Through such detailed, labour-intensive work, the ‘boring’ song proved … ‘Fixable’. (Yet the team didn’t ‘fix’ Brooker’s vocal which, though full of feeling, clearly betrays a heavy cold; the 29 December recording – as well as being overdubbed with maracas – signs off with a sneeze). ‘Apart from the playing, the sound and everything, Playmate of the Mouth was probably the worst Procol track ever,’ is Gary’s conclusion.

POOR MOHAMMED
In 2019’s social climate the final Barricades track feels problematic. ‘It wouldn’t have struck me, at the time, as anything inappropriate,’ Keith Reid told me. ‘He’s an imaginary Arab and I certainly felt sorry for him.’ Whereas the imaginary Arab in Song for a Dreamer is some kind of ethereal helmsman, Poor Mohammed [A08] is an earthly victim of hellish spite and degradation. ‘It was a portrait of savagery and cruelty, me playing with language to create feelings,’ Keith says. ‘I wasn’t concerned with literal meanings.’ Gary calls this ‘a good way of writing, to observe, then put the listener in that position’, yet he declined to sing the number. ‘It didn’t seem my kind of thing. Robin sang the demo, and it sounded all right. He’s got a lot of soul: he can really put an idea across vocally.’ But what idea, exactly? Trower’s recollection is of ‘a very strange lyric: I can’t make anything of it, to be honest.’

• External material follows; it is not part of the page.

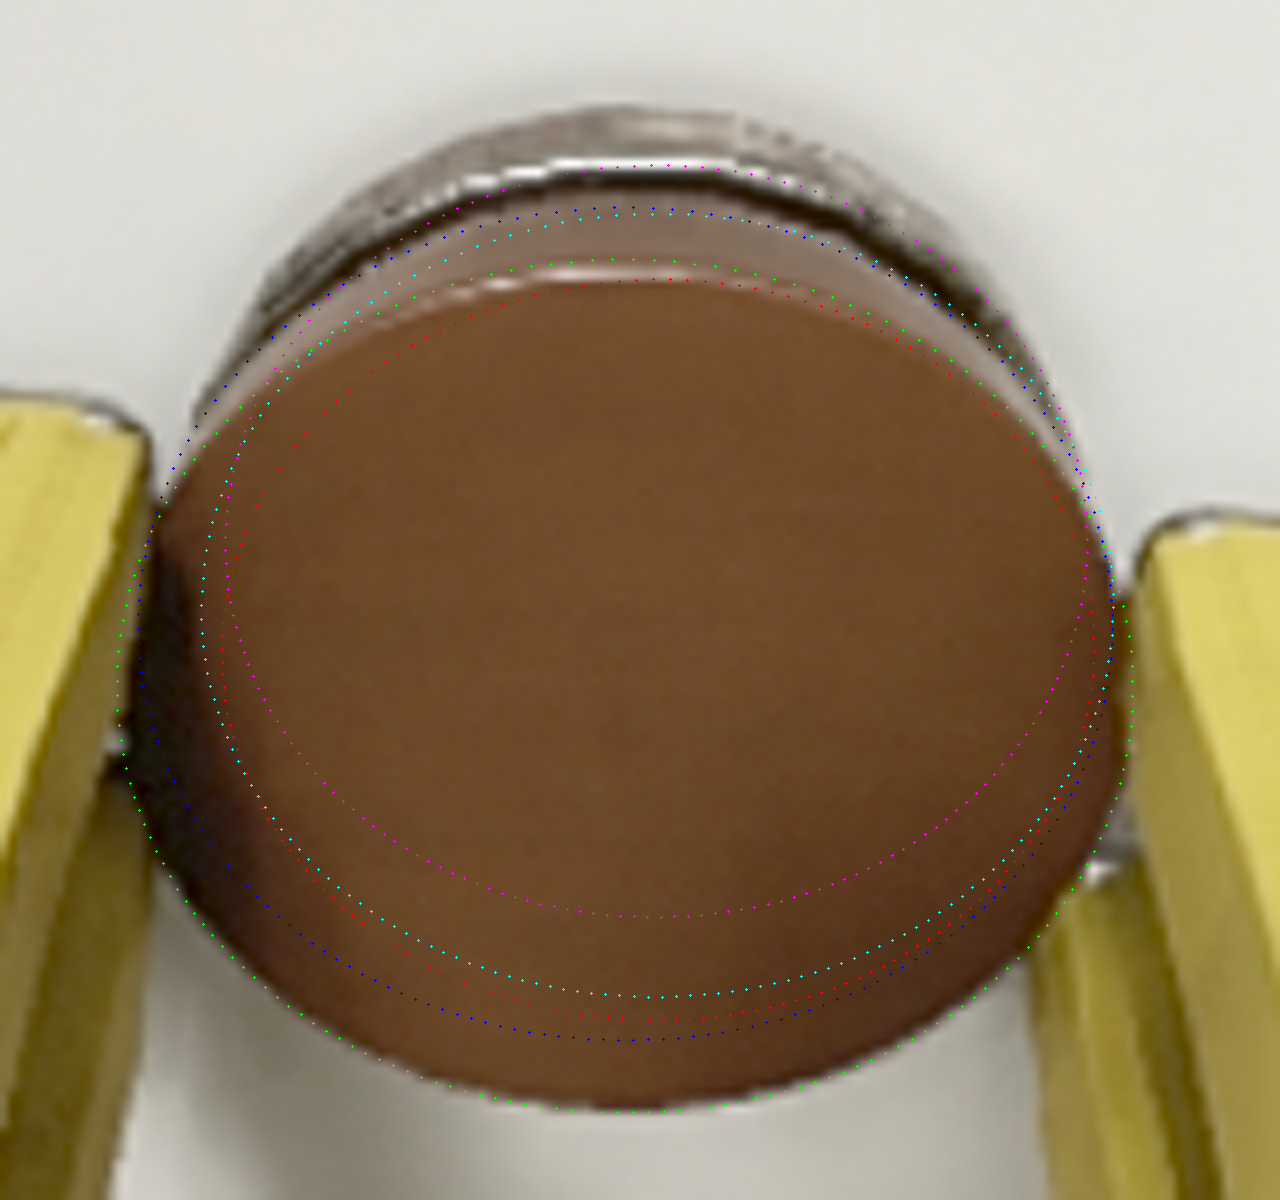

On Procol Harum Lives Keith ventures that ‘as a writer you’ve given of yourself … to people that are strangers. They’ve got a strong understanding of you.’ But in 2019 he admitted ‘It was only much later I came to realise people might associate these songs with my actual thoughts.’ The album’s multicultural imagery – Arab, Mexican, Turkish, Zulu – is apparently nothing conscious: ‘It may appear as a theme, but it’s just the effect of background work in the mind.’ Such willing trust of his own subconscious, and healthy indifference to popular trend, are hallmarks of ‘the outstanding lyricist of his generation’, as Terry Ellis terms Reid now.

Rolling Stone found Poor Mohammed ‘the first noteworthy cut on the whole second side,’ and to A&M themselves it was ‘the album’s obvious choice for a single’. Its sound (even easier to admire on A17) is exemplary, from the subliminal maracas to Trower’s steel, singing on his Les Paul frets (‘I didn’t really play slide,’ he told me, ‘I just thought it would be nice for this one.’). But 1971 saw no chart smashes. As Ritchie Yorke explained (July 1971),Procol is simply too good for the often moronic tastes of the people that program Top 40 radio in North America.’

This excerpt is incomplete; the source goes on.